Общественный идеал Леонардо основан, как это ни поразительно прозвучит, на скептицизме. Леонардо – великий скептик, предшественник Джордано Бруно, Себастьяна Кастеллио, Франсуа Рабле и Мишеля Монтеня. В искусстве живописи и вообще в пластическом искусстве как таковом отыскать единомышленника Леонардо – или хотя бы рассуждающего в унисон его рассуждениям – невозможно по той простой причине, что для Леонардо отнюдь не живопись была целью занятий. Он выделял живопись из прочих искусств на том основании, что живопись стала предельным выражением свободной воли Ренессанса и – в пределе развития – являла индивидуальное толкование Завета. Иными словами, живопись превратилась в инструмент исследования веры. Каждый из великих живописцев, писавший на тему Нового Завета, есть интерпретатор Писания и тем самым евангелист. Леонардо ни в коем случае не желал принять роль евангелиста буквально (ср., например, Джотто или Анжелико); он не просто устранился от привычных для живописи тем (ни проповедь, ни несение креста, ни бичевание, ни распятие, ни воскресение им не написаны), но выбрал из Писания те сюжеты – встречу Иоанна Крестителя с Иисусом во младенчестве и Тайную вечерю, – которые дают ему возможность интерпретировать божественность Иисуса на свой лад. Понятие «божественного» трактуется как экспериментально заданная величина.
«Тайная вечеря» выполнена (1498 г., трапезная монастыря Санта-Мария делле Грацие, Милан) совершенно в духе Протагора: и свидетельство веры, и свидетельство неверия.
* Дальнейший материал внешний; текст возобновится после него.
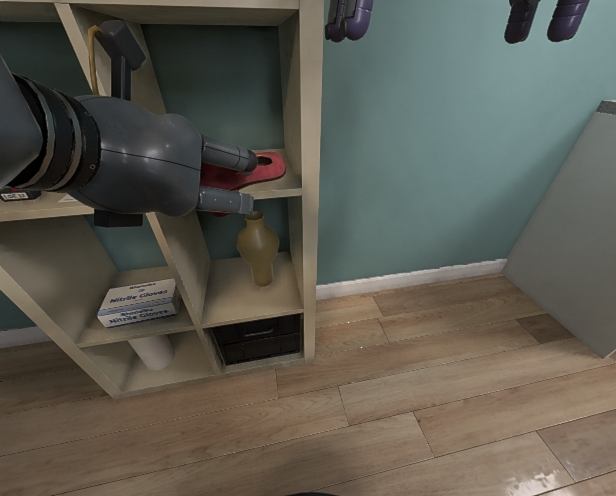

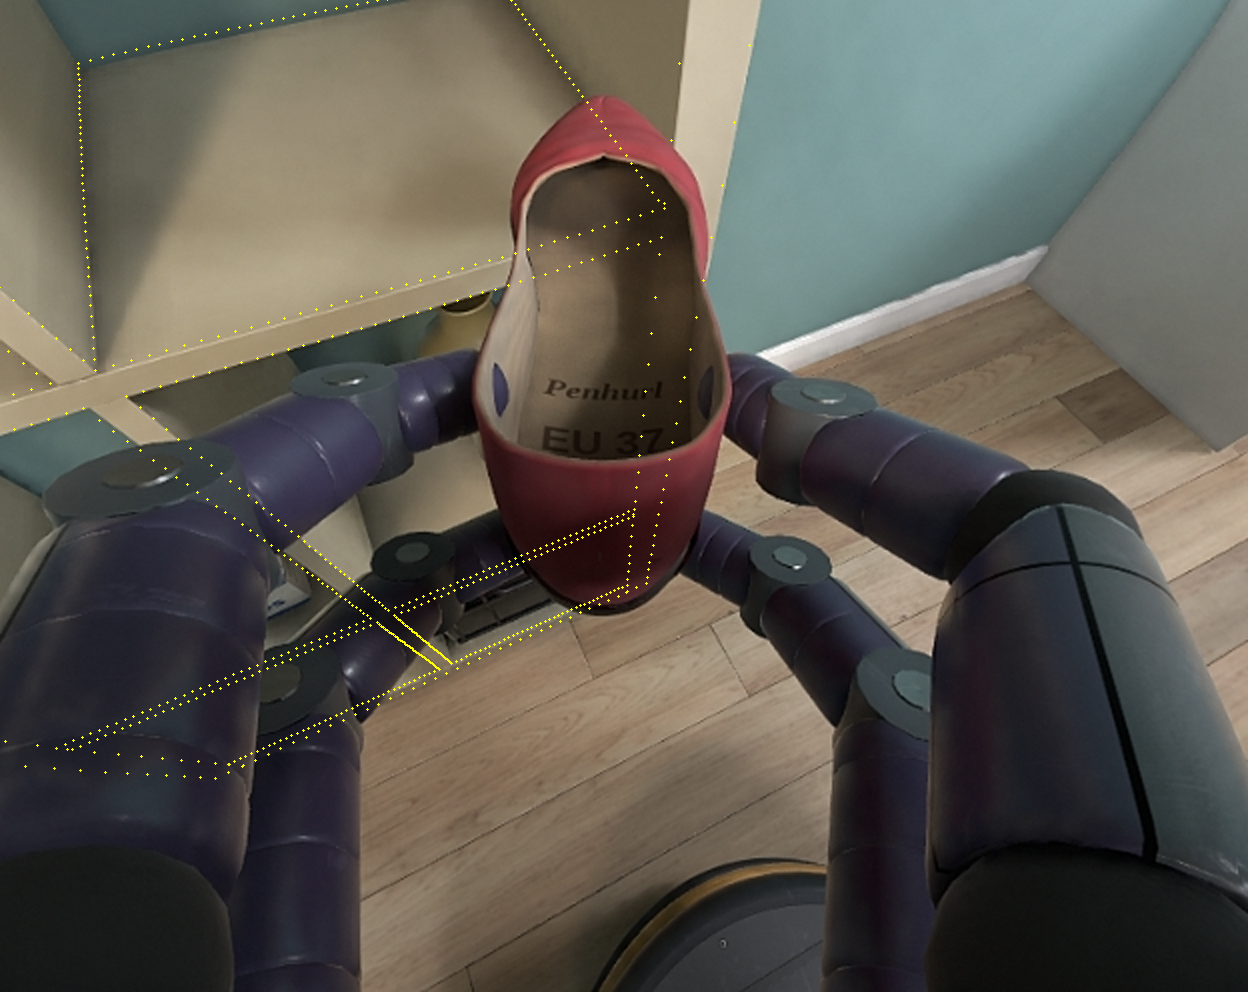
Три пустых окна за спиной Иисуса – это канонические пространства для Троицы, которыми не воспользовались: место пустует, Троицы не существует, и на том месте, где могла быть Троица, гуляет ветер. Собственно, сам Иисус должен быть одной из Трех ипостасей, но Иисус на картине совсем небожественен: уронил руки на стол и развел их в обескураженном жесте. Вопрос, исходящий от фрески, звучит печально: и где же теперь вера? Пустые светлые окна за Иисусом говорят об отсутствующей Троице, и при этом другие окна, наглухо закрытые, темные, обрамляют интерьер, в коем проходит трапеза с апостолами. Последний ужин проходит в атмосфере безвыходной – но для Леонардо таких мелодраматических определений не существует. Есть условия задачи и ее решения.
Параллельно фреске в Санта-Мария делле Грацие (эскизы датируются начиная с 1489 г.), Леонардо вычерчивает военные машины – метание камней, подъем тяжестей; и еще более жестокие, уничтожающие живую силу противника. «Тайную вечерю» и чертежи делает один и тот же человек. Совместить моральное с аморальным куда труднее, нежели найти предателя среди апостолов. Скорее всего, облик идеального человека (или Бога в его человеческой ипостаси) живописью передать можно – при условии, что человек есть мера вещей; но ведь самих вещей вне опыта мы не знаем.